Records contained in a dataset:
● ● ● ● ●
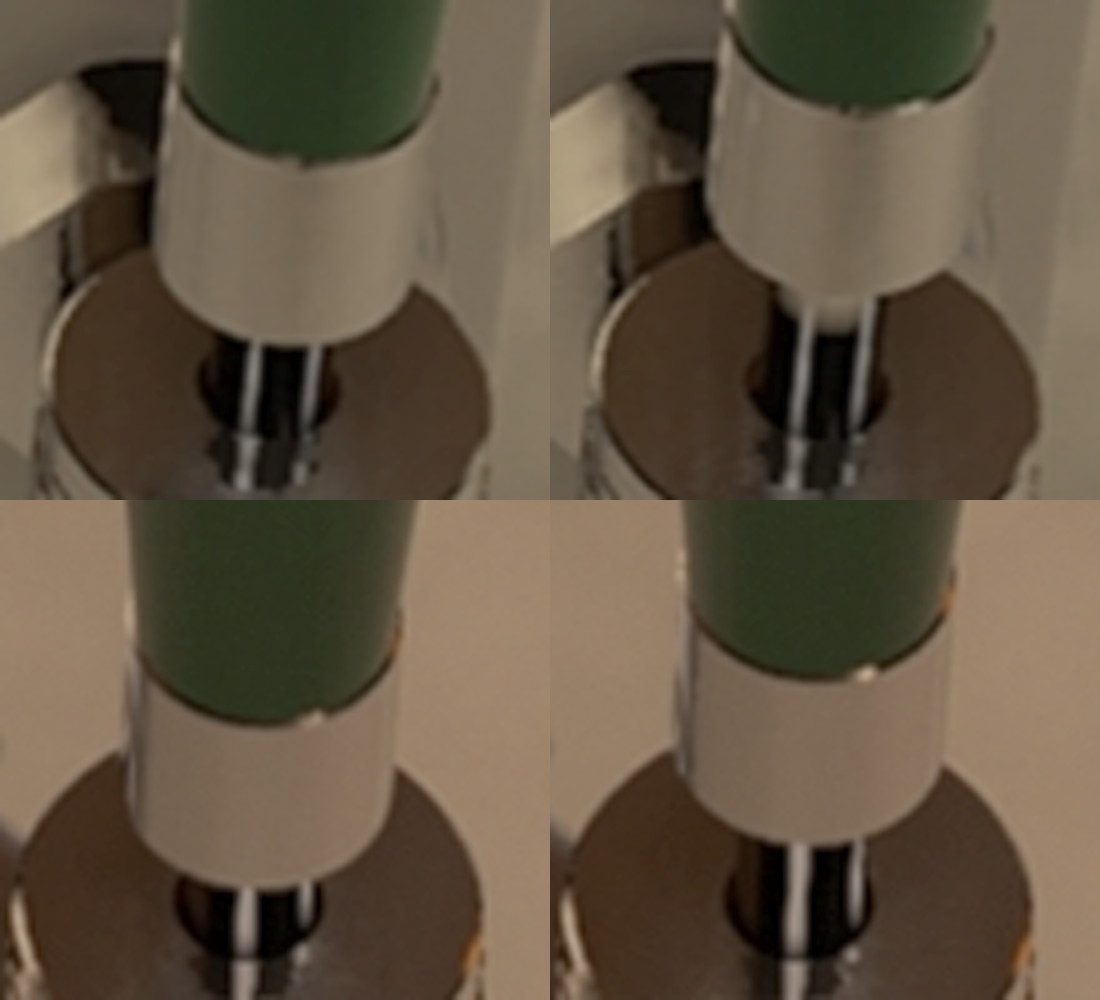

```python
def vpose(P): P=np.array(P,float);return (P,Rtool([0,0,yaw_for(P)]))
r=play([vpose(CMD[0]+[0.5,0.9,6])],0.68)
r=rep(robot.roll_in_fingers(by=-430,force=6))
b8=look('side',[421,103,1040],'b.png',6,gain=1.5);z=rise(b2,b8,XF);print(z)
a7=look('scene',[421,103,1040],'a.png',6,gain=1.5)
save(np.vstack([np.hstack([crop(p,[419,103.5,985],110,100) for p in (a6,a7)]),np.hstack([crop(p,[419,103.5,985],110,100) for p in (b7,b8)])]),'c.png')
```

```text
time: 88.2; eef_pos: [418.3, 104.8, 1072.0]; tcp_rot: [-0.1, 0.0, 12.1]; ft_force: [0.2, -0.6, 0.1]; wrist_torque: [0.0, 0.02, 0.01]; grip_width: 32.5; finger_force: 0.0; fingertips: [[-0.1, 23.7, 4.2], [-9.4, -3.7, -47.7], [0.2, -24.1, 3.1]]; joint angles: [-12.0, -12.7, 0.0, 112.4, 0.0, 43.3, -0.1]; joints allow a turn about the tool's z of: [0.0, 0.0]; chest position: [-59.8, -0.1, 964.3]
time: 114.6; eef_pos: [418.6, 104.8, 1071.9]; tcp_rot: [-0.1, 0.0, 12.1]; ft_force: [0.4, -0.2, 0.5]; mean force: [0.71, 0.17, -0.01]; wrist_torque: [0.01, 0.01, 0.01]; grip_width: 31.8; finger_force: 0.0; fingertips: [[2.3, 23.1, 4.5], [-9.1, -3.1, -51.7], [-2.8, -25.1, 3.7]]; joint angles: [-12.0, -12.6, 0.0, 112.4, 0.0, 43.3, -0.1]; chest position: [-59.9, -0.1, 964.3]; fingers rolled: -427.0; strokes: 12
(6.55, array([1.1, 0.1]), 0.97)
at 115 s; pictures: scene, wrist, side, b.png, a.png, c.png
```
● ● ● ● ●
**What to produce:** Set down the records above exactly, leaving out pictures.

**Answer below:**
```python
def vpose(P): P=np.array(P,float);return (P,Rtool([0,0,yaw_for(P)]))
r=play([vpose(CMD[0]+[0.5,0.9,6])],0.68)
r=rep(robot.roll_in_fingers(by=-430,force=6))
b8=look('side',[421,103,1040],'b.png',6,gain=1.5);z=rise(b2,b8,XF);print(z)
a7=look('scene',[421,103,1040],'a.png',6,gain=1.5)
save(np.vstack([np.hstack([crop(p,[419,103.5,985],110,100) for p in (a6,a7)]),np.hstack([crop(p,[419,103.5,985],110,100) for p in (b7,b8)])]),'c.png')
```

```text
time: 88.2; eef_pos: [418.3, 104.8, 1072.0]; tcp_rot: [-0.1, 0.0, 12.1]; ft_force: [0.2, -0.6, 0.1]; wrist_torque: [0.0, 0.02, 0.01]; grip_width: 32.5; finger_force: 0.0; fingertips: [[-0.1, 23.7, 4.2], [-9.4, -3.7, -47.7], [0.2, -24.1, 3.1]]; joint angles: [-12.0, -12.7, 0.0, 112.4, 0.0, 43.3, -0.1]; joints allow a turn about the tool's z of: [0.0, 0.0]; chest position: [-59.8, -0.1, 964.3]
time: 114.6; eef_pos: [418.6, 104.8, 1071.9]; tcp_rot: [-0.1, 0.0, 12.1]; ft_force: [0.4, -0.2, 0.5]; mean force: [0.71, 0.17, -0.01]; wrist_torque: [0.01, 0.01, 0.01]; grip_width: 31.8; finger_force: 0.0; fingertips: [[2.3, 23.1, 4.5], [-9.1, -3.1, -51.7], [-2.8, -25.1, 3.7]]; joint angles: [-12.0, -12.6, 0.0, 112.4, 0.0, 43.3, -0.1]; chest position: [-59.9, -0.1, 964.3]; fingers rolled: -427.0; strokes: 12
(6.55, array([1.1, 0.1]), 0.97)
at 115 s; pictures: scene, wrist, side, b.png, a.png, c.png
```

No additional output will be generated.